Fungsi brake fluid atau minyak rem sangat krusial dalam sistem penghentian laju kendaraan karena berperan sebagai media transfer tekanan hidrolik. Tanpa cairan ini, tekanan pada pedal rem tidak akan terdistribusi ke komponen mekanis di roda, sehingga mobil tidak dapat berhenti. Sebagai aspek keselamatan utama, pemahaman karakteristik cairan rem mobil merupakan langkah preventif guna menghindari risiko kegagalan sistem pengereman atau brake fade.
Baca Juga: Rahasia Rem Cakram Mobil untuk Keamanan Berkendara Maksimal

Peran Utama dan Fungsi Brake Fluid bagi Komponen Rem
Cairan rem memiliki kegunaan teknis yang memastikan setiap perjalanan tetap aman. Berikut adalah penjabaran mengenai fungsi brake fluid:
-
Penyalur Tenaga Hidrolik: Mentransmisikan tekanan dari master cylinder menuju caliper atau wheel cylinder secara presisi.
-
Pelumas Komponen: Memberikan lubrikasi pada bagian karet dan logam yang bergesekan di dalam sistem rem guna mencegah keausan dini.
-
Pencegah Karat: Kandungan zat aditif di dalamnya melindungi saluran pipa rem dari korosi akibat kelembapan udara.
-
Ketahanan Suhu Tinggi: Menjaga titik didih tetap stabil meskipun terjadi panas ekstrem akibat gesekan kampas rem dengan cakram.
Pemeliharaan Kinerja Sistem Rem
Penggantian secara berkala merupakan prosedur standar untuk memastikan fungsi brake fluid tetap optimal. Cairan rem memiliki sifat higroskopis, yaitu kemampuan menyerap uap air dari lingkungan sekitar. Jika kandungan air terlalu tinggi, titik didih minyak rem akan menurun dan menciptakan gelembung udara dalam sistem (vapor lock) yang berisiko menyebabkan rem “ngempos” atau tidak berfungsi.

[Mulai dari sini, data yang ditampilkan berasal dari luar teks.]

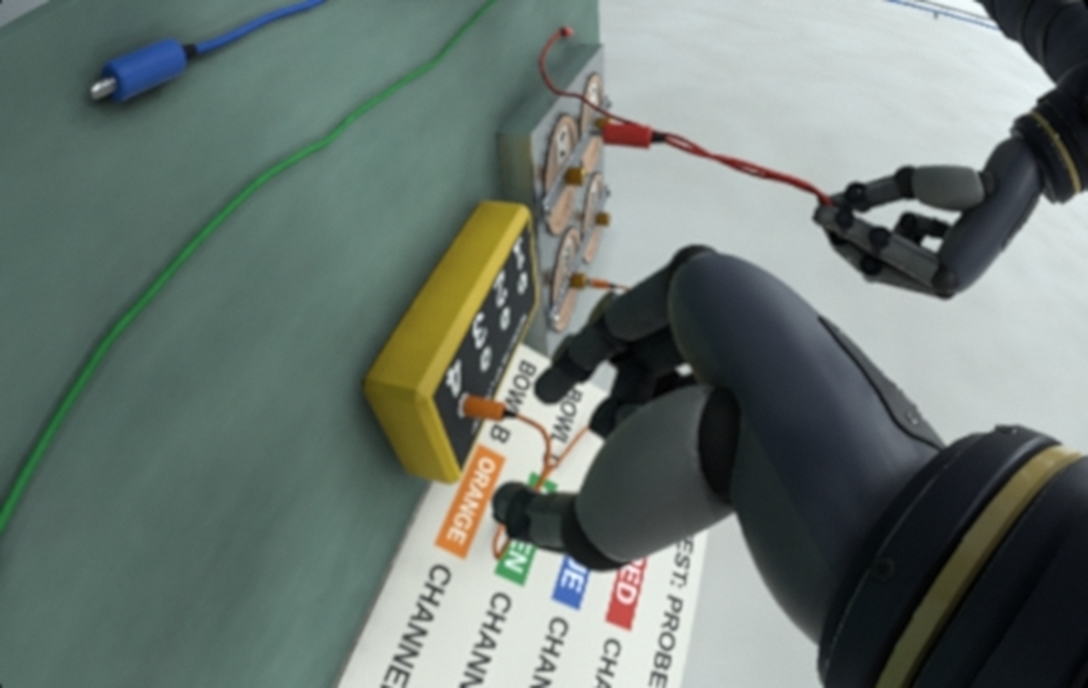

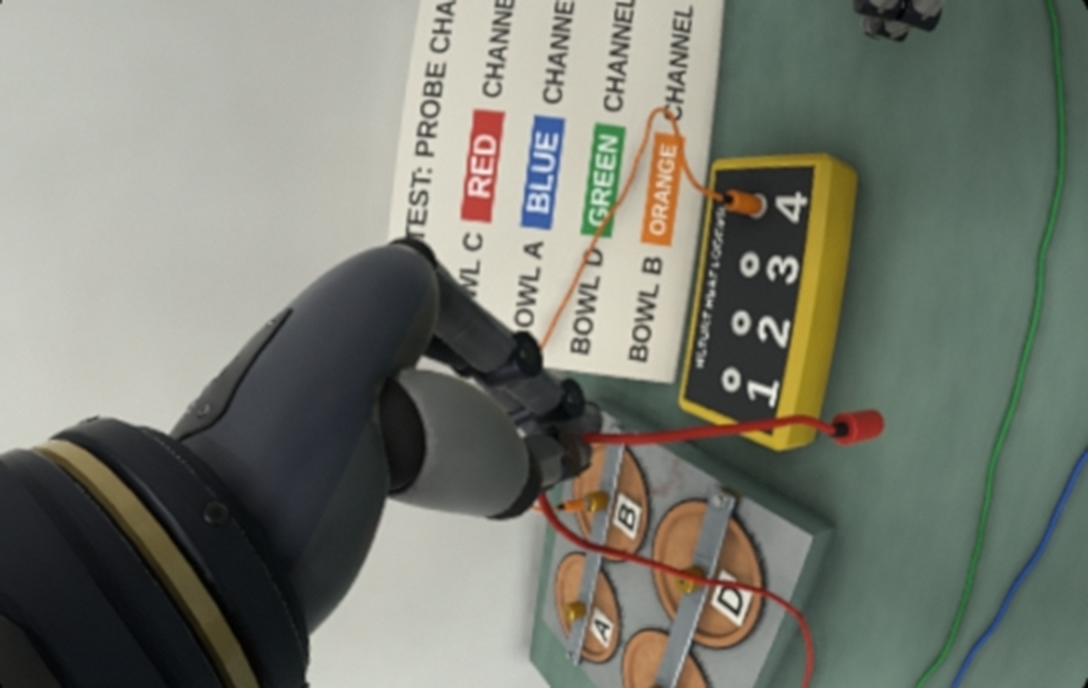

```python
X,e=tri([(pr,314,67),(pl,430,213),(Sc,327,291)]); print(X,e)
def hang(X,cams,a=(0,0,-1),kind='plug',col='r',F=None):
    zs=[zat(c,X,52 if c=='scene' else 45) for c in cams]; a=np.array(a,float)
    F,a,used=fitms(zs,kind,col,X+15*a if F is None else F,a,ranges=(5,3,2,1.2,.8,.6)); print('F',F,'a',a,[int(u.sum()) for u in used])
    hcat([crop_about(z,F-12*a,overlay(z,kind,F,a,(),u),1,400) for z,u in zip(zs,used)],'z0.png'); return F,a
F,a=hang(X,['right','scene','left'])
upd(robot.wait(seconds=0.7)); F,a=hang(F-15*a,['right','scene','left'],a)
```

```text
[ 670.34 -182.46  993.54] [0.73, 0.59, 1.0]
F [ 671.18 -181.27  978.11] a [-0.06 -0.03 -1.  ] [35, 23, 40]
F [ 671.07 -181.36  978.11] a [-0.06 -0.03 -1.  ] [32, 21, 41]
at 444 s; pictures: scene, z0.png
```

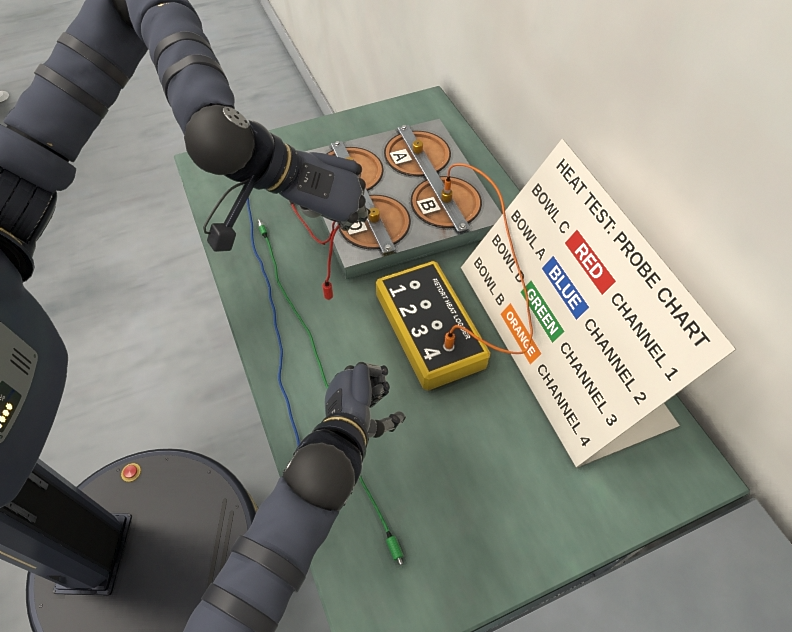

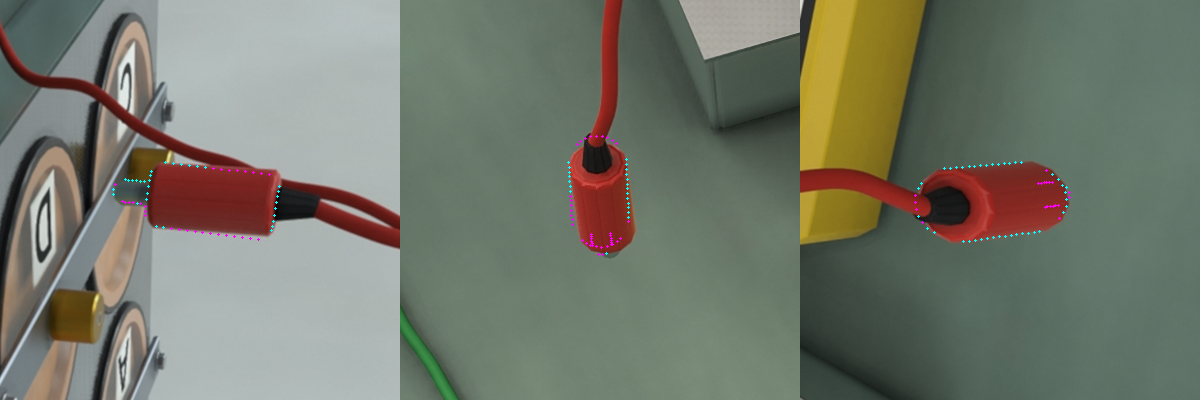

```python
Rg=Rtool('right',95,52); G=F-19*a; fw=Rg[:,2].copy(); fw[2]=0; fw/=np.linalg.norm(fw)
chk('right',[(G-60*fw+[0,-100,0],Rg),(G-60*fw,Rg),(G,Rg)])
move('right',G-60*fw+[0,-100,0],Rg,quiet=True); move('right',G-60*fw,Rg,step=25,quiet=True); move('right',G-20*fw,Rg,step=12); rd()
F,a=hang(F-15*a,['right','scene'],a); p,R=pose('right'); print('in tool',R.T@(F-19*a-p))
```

Interval penggantian yang disarankan umumnya berada pada rentang 20.000 hingga 40.000 kilometer. Cairan yang sudah lama tidak diganti cenderung berubah warna menjadi keruh (gelap) dan menyebabkan injakan rem terasa kurang responsif. Penggunaan produk dengan titik didih tinggi terbukti efektif mencegah penguapan saat kendaraan melintasi jalur pegunungan yang intens.
Catatan Penting: Minyak rem bersifat sangat korosif terhadap cat kendaraan. Pastikan segera membasuh dengan air jika terdapat tumpahan saat melakukan pengisian.
Perbandingan Spesifikasi: DOT 3 vs DOT 4
Pemilihan jenis minyak rem harus didasarkan pada spesifikasi sistem pengereman kendaraan (periksa buku manual kendaraan):
-
DOT 3: Umumnya berbasis glikol dengan titik didih kering sekitar 205°C, sesuai untuk kendaraan harian dengan beban ringan.
-
DOT 4: Memiliki titik didih lebih tinggi, yakni sekitar 230°C, berkat tambahan ester borat yang meningkatkan ketahanan terhadap panas.
Baca Juga: Menjaga Performa Mesin Tetap Optimal dengan Engine Flush Mobil
Dalam praktik di bengkel Carlsonchia_oe, mengganti DOT 3 ke DOT 4 sering dilakukan untuk performa lebih baik (terutama untuk medan berat), namun pastikan sistem rem tidak menggunakan material karet alami yang sensitif terhadap ester borat. Pemeriksaan level dan kejernihan cairan rem pada setiap servis berkala merupakan langkah krusial dalam menjaga kontrol kendaraan tetap prima.